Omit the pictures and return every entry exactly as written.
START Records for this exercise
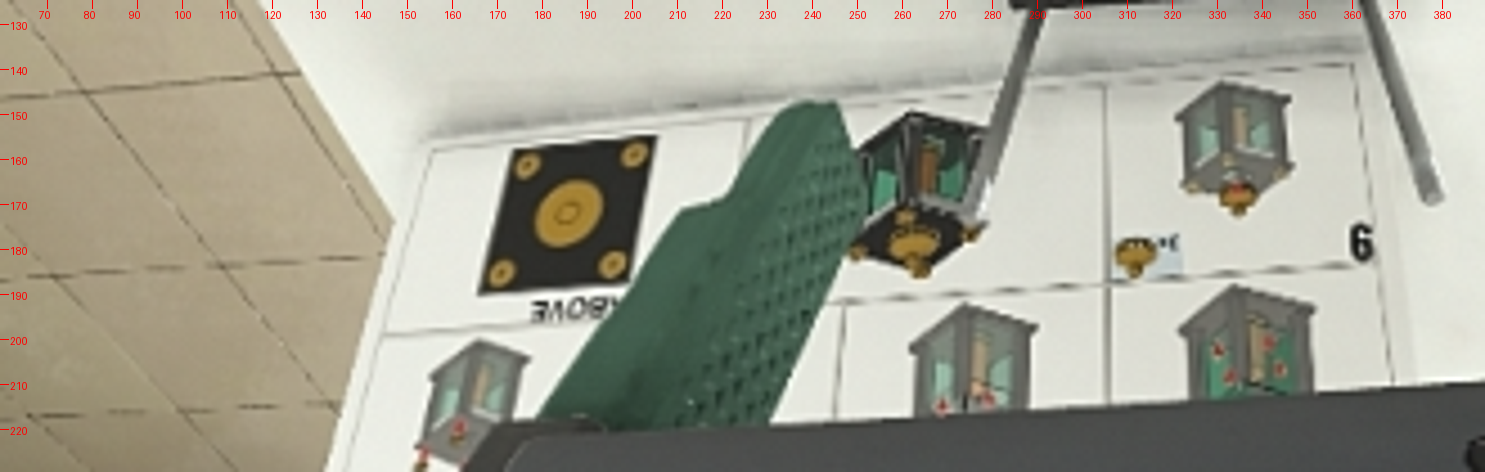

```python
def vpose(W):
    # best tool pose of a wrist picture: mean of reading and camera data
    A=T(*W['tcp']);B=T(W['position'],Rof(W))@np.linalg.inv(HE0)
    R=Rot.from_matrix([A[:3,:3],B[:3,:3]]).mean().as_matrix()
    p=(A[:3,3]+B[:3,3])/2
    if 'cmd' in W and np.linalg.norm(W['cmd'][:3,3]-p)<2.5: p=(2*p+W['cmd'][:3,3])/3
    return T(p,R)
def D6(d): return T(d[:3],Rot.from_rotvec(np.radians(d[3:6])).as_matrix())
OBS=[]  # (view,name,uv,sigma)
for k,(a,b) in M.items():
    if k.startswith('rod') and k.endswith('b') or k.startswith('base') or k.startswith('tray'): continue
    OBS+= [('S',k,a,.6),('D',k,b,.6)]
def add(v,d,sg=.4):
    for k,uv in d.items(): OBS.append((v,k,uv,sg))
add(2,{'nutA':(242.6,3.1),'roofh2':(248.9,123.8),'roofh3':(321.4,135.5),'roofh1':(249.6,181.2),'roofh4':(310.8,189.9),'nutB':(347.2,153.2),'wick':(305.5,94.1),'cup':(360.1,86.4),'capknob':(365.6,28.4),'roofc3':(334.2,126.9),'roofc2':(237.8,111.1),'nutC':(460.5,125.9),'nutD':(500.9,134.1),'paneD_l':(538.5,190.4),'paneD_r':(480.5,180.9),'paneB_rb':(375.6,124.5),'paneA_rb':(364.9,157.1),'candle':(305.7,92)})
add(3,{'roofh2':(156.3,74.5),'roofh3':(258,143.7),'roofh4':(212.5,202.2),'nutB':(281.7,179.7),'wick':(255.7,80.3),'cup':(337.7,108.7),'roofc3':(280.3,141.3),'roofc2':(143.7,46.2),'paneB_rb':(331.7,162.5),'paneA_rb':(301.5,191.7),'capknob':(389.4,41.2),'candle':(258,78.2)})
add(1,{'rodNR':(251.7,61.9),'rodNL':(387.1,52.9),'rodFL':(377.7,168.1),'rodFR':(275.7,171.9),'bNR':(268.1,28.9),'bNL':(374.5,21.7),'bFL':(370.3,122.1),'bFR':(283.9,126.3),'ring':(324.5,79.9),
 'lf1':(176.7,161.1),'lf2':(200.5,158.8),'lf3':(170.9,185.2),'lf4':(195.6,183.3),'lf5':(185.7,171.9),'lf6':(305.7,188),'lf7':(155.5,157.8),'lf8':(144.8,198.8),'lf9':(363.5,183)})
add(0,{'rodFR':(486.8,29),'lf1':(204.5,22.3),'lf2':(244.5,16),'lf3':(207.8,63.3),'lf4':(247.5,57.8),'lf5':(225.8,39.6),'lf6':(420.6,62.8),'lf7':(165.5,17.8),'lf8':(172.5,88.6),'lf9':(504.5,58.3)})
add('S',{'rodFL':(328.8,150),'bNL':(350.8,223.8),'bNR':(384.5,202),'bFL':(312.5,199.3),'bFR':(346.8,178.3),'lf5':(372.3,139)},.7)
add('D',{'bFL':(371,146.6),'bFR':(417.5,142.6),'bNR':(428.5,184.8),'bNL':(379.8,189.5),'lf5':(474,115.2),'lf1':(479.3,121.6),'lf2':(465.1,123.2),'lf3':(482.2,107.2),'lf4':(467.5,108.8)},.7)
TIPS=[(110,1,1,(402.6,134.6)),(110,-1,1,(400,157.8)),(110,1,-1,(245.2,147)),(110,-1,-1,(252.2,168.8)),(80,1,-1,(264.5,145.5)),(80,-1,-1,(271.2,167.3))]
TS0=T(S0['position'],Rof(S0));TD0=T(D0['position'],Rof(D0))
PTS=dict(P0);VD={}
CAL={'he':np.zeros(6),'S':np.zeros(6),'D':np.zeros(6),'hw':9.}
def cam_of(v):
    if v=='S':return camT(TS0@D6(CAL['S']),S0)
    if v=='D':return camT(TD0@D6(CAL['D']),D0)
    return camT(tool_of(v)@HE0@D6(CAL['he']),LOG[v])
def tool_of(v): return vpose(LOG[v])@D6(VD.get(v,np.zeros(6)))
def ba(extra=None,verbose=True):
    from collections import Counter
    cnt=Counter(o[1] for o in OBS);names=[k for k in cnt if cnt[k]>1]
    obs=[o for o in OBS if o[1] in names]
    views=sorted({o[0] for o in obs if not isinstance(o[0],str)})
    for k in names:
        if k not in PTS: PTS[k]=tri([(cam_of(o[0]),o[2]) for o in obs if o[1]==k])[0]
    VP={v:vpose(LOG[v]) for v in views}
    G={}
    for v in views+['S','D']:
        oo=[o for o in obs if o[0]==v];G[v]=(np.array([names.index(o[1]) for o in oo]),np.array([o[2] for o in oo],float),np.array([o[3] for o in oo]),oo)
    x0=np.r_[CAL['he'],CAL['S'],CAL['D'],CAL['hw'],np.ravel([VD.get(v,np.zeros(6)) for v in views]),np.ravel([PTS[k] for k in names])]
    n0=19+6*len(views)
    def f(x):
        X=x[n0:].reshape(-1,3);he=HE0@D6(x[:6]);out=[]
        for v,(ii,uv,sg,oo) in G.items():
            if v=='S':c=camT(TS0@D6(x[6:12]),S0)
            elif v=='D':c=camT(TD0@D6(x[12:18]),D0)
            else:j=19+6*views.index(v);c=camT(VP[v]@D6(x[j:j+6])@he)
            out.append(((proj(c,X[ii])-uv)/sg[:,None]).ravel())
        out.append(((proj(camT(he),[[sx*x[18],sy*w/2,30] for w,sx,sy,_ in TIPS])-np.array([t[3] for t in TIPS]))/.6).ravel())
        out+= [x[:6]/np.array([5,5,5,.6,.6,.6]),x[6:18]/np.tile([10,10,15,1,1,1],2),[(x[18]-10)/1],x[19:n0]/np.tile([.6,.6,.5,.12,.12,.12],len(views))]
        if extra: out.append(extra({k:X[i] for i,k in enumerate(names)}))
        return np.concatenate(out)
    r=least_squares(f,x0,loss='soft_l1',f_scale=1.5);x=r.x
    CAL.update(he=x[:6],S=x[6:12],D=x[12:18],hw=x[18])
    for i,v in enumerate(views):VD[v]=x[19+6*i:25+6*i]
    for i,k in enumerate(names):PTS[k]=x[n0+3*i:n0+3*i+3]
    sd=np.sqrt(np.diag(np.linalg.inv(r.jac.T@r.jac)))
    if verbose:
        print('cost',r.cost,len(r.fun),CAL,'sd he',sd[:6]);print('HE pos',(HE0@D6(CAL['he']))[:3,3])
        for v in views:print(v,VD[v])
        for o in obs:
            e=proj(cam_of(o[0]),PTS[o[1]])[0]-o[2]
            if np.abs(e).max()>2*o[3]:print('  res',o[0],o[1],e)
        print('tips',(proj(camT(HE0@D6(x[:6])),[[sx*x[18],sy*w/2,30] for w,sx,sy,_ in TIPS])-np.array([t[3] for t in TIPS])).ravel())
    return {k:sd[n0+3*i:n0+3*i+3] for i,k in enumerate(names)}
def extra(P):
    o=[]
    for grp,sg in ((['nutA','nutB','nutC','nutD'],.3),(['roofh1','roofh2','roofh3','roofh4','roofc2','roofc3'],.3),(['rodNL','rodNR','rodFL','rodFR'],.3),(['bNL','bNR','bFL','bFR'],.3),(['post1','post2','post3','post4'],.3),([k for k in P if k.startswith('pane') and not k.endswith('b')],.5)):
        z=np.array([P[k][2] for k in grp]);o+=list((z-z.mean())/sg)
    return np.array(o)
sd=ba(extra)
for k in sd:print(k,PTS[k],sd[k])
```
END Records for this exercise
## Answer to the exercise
```python
def vpose(W):
    # best tool pose of a wrist picture: mean of reading and camera data
    A=T(*W['tcp']);B=T(W['position'],Rof(W))@np.linalg.inv(HE0)
    R=Rot.from_matrix([A[:3,:3],B[:3,:3]]).mean().as_matrix()
    p=(A[:3,3]+B[:3,3])/2
    if 'cmd' in W and np.linalg.norm(W['cmd'][:3,3]-p)<2.5: p=(2*p+W['cmd'][:3,3])/3
    return T(p,R)
def D6(d): return T(d[:3],Rot.from_rotvec(np.radians(d[3:6])).as_matrix())
OBS=[]  # (view,name,uv,sigma)
for k,(a,b) in M.items():
    if k.startswith('rod') and k.endswith('b') or k.startswith('base') or k.startswith('tray'): continue
    OBS+= [('S',k,a,.6),('D',k,b,.6)]
def add(v,d,sg=.4):
    for k,uv in d.items(): OBS.append((v,k,uv,sg))
add(2,{'nutA':(242.6,3.1),'roofh2':(248.9,123.8),'roofh3':(321.4,135.5),'roofh1':(249.6,181.2),'roofh4':(310.8,189.9),'nutB':(347.2,153.2),'wick':(305.5,94.1),'cup':(360.1,86.4),'capknob':(365.6,28.4),'roofc3':(334.2,126.9),'roofc2':(237.8,111.1),'nutC':(460.5,125.9),'nutD':(500.9,134.1),'paneD_l':(538.5,190.4),'paneD_r':(480.5,180.9),'paneB_rb':(375.6,124.5),'paneA_rb':(364.9,157.1),'candle':(305.7,92)})
add(3,{'roofh2':(156.3,74.5),'roofh3':(258,143.7),'roofh4':(212.5,202.2),'nutB':(281.7,179.7),'wick':(255.7,80.3),'cup':(337.7,108.7),'roofc3':(280.3,141.3),'roofc2':(143.7,46.2),'paneB_rb':(331.7,162.5),'paneA_rb':(301.5,191.7),'capknob':(389.4,41.2),'candle':(258,78.2)})
add(1,{'rodNR':(251.7,61.9),'rodNL':(387.1,52.9),'rodFL':(377.7,168.1),'rodFR':(275.7,171.9),'bNR':(268.1,28.9),'bNL':(374.5,21.7),'bFL':(370.3,122.1),'bFR':(283.9,126.3),'ring':(324.5,79.9),
 'lf1':(176.7,161.1),'lf2':(200.5,158.8),'lf3':(170.9,185.2),'lf4':(195.6,183.3),'lf5':(185.7,171.9),'lf6':(305.7,188),'lf7':(155.5,157.8),'lf8':(144.8,198.8),'lf9':(363.5,183)})
add(0,{'rodFR':(486.8,29),'lf1':(204.5,22.3),'lf2':(244.5,16),'lf3':(207.8,63.3),'lf4':(247.5,57.8),'lf5':(225.8,39.6),'lf6':(420.6,62.8),'lf7':(165.5,17.8),'lf8':(172.5,88.6),'lf9':(504.5,58.3)})
add('S',{'rodFL':(328.8,150),'bNL':(350.8,223.8),'bNR':(384.5,202),'bFL':(312.5,199.3),'bFR':(346.8,178.3),'lf5':(372.3,139)},.7)
add('D',{'bFL':(371,146.6),'bFR':(417.5,142.6),'bNR':(428.5,184.8),'bNL':(379.8,189.5),'lf5':(474,115.2),'lf1':(479.3,121.6),'lf2':(465.1,123.2),'lf3':(482.2,107.2),'lf4':(467.5,108.8)},.7)
TIPS=[(110,1,1,(402.6,134.6)),(110,-1,1,(400,157.8)),(110,1,-1,(245.2,147)),(110,-1,-1,(252.2,168.8)),(80,1,-1,(264.5,145.5)),(80,-1,-1,(271.2,167.3))]
TS0=T(S0['position'],Rof(S0));TD0=T(D0['position'],Rof(D0))
PTS=dict(P0);VD={}
CAL={'he':np.zeros(6),'S':np.zeros(6),'D':np.zeros(6),'hw':9.}
def cam_of(v):
    if v=='S':return camT(TS0@D6(CAL['S']),S0)
    if v=='D':return camT(TD0@D6(CAL['D']),D0)
    return camT(tool_of(v)@HE0@D6(CAL['he']),LOG[v])
def tool_of(v): return vpose(LOG[v])@D6(VD.get(v,np.zeros(6)))
def ba(extra=None,verbose=True):
    from collections import Counter
    cnt=Counter(o[1] for o in OBS);names=[k for k in cnt if cnt[k]>1]
    obs=[o for o in OBS if o[1] in names]
    views=sorted({o[0] for o in obs if not isinstance(o[0],str)})
    for k in names:
        if k not in PTS: PTS[k]=tri([(cam_of(o[0]),o[2]) for o in obs if o[1]==k])[0]
    VP={v:vpose(LOG[v]) for v in views}
    G={}
    for v in views+['S','D']:
        oo=[o for o in obs if o[0]==v];G[v]=(np.array([names.index(o[1]) for o in oo]),np.array([o[2] for o in oo],float),np.array([o[3] for o in oo]),oo)
    x0=np.r_[CAL['he'],CAL['S'],CAL['D'],CAL['hw'],np.ravel([VD.get(v,np.zeros(6)) for v in views]),np.ravel([PTS[k] for k in names])]
    n0=19+6*len(views)
    def f(x):
        X=x[n0:].reshape(-1,3);he=HE0@D6(x[:6]);out=[]
        for v,(ii,uv,sg,oo) in G.items():
            if v=='S':c=camT(TS0@D6(x[6:12]),S0)
            elif v=='D':c=camT(TD0@D6(x[12:18]),D0)
            else:j=19+6*views.index(v);c=camT(VP[v]@D6(x[j:j+6])@he)
            out.append(((proj(c,X[ii])-uv)/sg[:,None]).ravel())
        out.append(((proj(camT(he),[[sx*x[18],sy*w/2,30] for w,sx,sy,_ in TIPS])-np.array([t[3] for t in TIPS]))/.6).ravel())
        out+= [x[:6]/np.array([5,5,5,.6,.6,.6]),x[6:18]/np.tile([10,10,15,1,1,1],2),[(x[18]-10)/1],x[19:n0]/np.tile([.6,.6,.5,.12,.12,.12],len(views))]
        if extra: out.append(extra({k:X[i] for i,k in enumerate(names)}))
        return np.concatenate(out)
    r=least_squares(f,x0,loss='soft_l1',f_scale=1.5);x=r.x
    CAL.update(he=x[:6],S=x[6:12],D=x[12:18],hw=x[18])
    for i,v in enumerate(views):VD[v]=x[19+6*i:25+6*i]
    for i,k in enumerate(names):PTS[k]=x[n0+3*i:n0+3*i+3]
    sd=np.sqrt(np.diag(np.linalg.inv(r.jac.T@r.jac)))
    if verbose:
        print('cost',r.cost,len(r.fun),CAL,'sd he',sd[:6]);print('HE pos',(HE0@D6(CAL['he']))[:3,3])
        for v in views:print(v,VD[v])
        for o in obs:
            e=proj(cam_of(o[0]),PTS[o[1]])[0]-o[2]
            if np.abs(e).max()>2*o[3]:print('  res',o[0],o[1],e)
        print('tips',(proj(camT(HE0@D6(x[:6])),[[sx*x[18],sy*w/2,30] for w,sx,sy,_ in TIPS])-np.array([t[3] for t in TIPS])).ravel())
    return {k:sd[n0+3*i:n0+3*i+3] for i,k in enumerate(names)}
def extra(P):
    o=[]
    for grp,sg in ((['nutA','nutB','nutC','nutD'],.3),(['roofh1','roofh2','roofh3','roofh4','roofc2','roofc3'],.3),(['rodNL','rodNR','rodFL','rodFR'],.3),(['bNL','bNR','bFL','bFR'],.3),(['post1','post2','post3','post4'],.3),([k for k in P if k.startswith('pane') and not k.endswith('b')],.5)):
        z=np.array([P[k][2] for k in grp]);o+=list((z-z.mean())/sg)
    return np.array(o)
sd=ba(extra)
for k in sd:print(k,PTS[k],sd[k])
```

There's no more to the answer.